Thursday, December 14, 2017

348 - Paths of Glory, United States, 1957. Dir. Stanley Kubrick.

Thursday, December 13, 2017

348 - Paths of Glory, United States, 1957.  Dir. Stanley Kubrick.

The paths of glory lead but to the grave. - Thomas Gray, "Elegy Written in a Country Churchyard."

You can be saved.

Saved?  I'll be saved?

Father Dupree is giving comfort to Private Pierre Arnaud.  He is here to administer Last Rites.  Arnaud is having a hard time being comforted.  He is about to die tomorrow.  Shot by a firing squad.  Made up of his own men.  Because he was court-martialed.  The charge: Cowardice in the Face of the Enemy.  How did Arnaud show cowardice?  He did not.  He has been awarded twice for valor.  Why was he court-martialed?  He was chosen by lot.  At random.

Arnaud is not alone.  Two other men stand charged with him.

Private Maurice Ferol.  Who was chosen because he lacks social skills.

And Corporal Philippe Paris.  Why him?  Because his superior officer, Lieutenant Roget, is covering himself.  Roget, who drinks on the job, took Paris and another man, a scout, out into No Man's Land on a scouting mission.  Roget sent the scout ahead of them alone.  Paris noted that they should stay together, but Roget was visibly afraid.  He did not want to go any further.  In fact, he decided to return before the scout came back.  So he threw a grenade in the general direction and cut and ran, leaving even Paris.  Paris went forward and found the scout's body.  Killed by Roget's grenade.  When Paris returned to the trench, Roget was shocked to see him.  Roget, while drinking, had already started writing his report, which was going to state that both men, the scout and Paris, had died.

Lieutenant Roget's cowardice is stunning.  So is his gall.

When Roget is asked to select a man from his company to send up for court-martial, he selects Paris.  The brave Paris.  To be court-martialed.  With the sentence to be death by firing squad.  Roget is already responsible for the scout's death.  Now he will be responsible for Paris' death.

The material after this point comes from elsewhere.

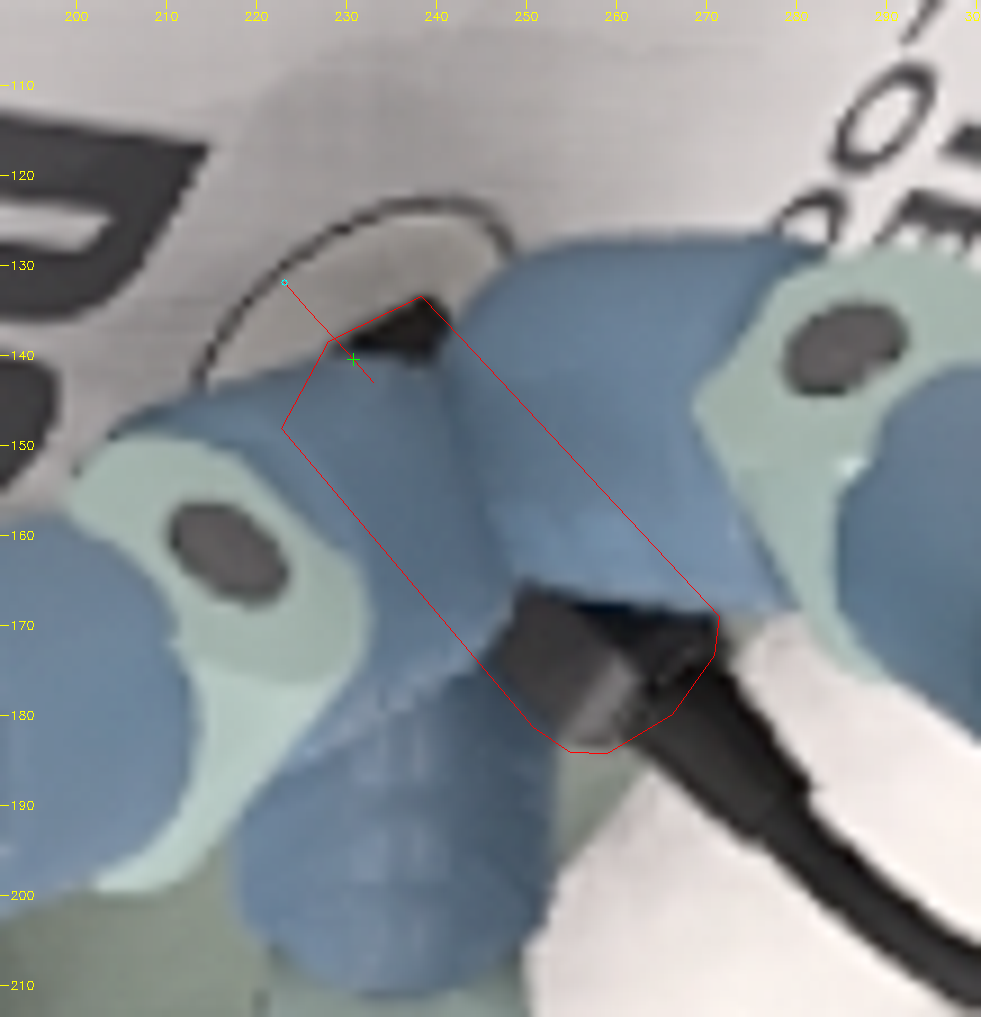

Paths of Glory appears to be a war film but shifts rather quickly into a political drama set during wartime.

It is the French military.  It is during World War 1.  The American actors are using their own accents so that they do not sound like fake French accents.

Kirk Douglas stands strong as the stolid and moral Colonel Dax.

Ralph Meeker plays the doomed Corporal Paris.

We saw Ralph Meeker back in January in the film Kiss Me Deadly (1955).  He seems older there than he does here.  Yet this film was made two years later.

          028 - Kiss Me Deadly, United States, 1955.  Dir. Robert Aldrich.
          http://realbillbillions.blogspot.com/2017/01/028-kiss-me-deadly-1955-united-states.html

Adolphe Menjou plays General George Broulard, the top general, the one with the power to grant power, the one who can give the promotion which starts the chain in motion.  He lives in a chateau.  He hosts balls.  He believes he is above all of this.

George Macready plays the smarmy General Paul Mireau.  We just saw him as Ballin Mundson, Gilda's husband in Gilda (1946)!  A film he made eleven years before.

         316 - Gilda, United States, 1946.  Dir. Charles Vidor.
         http://realbillbillions.blogspot.com/2017/11/316-gilda-united-states-1946-dir.html

Stanley Kubrick was 28 when he made this film.  Yet he already had a sure sense of who he was as an artist.

The political tension is palpable.

The human abuse of power is real.

Colonel Dax has a heavy weight to bear.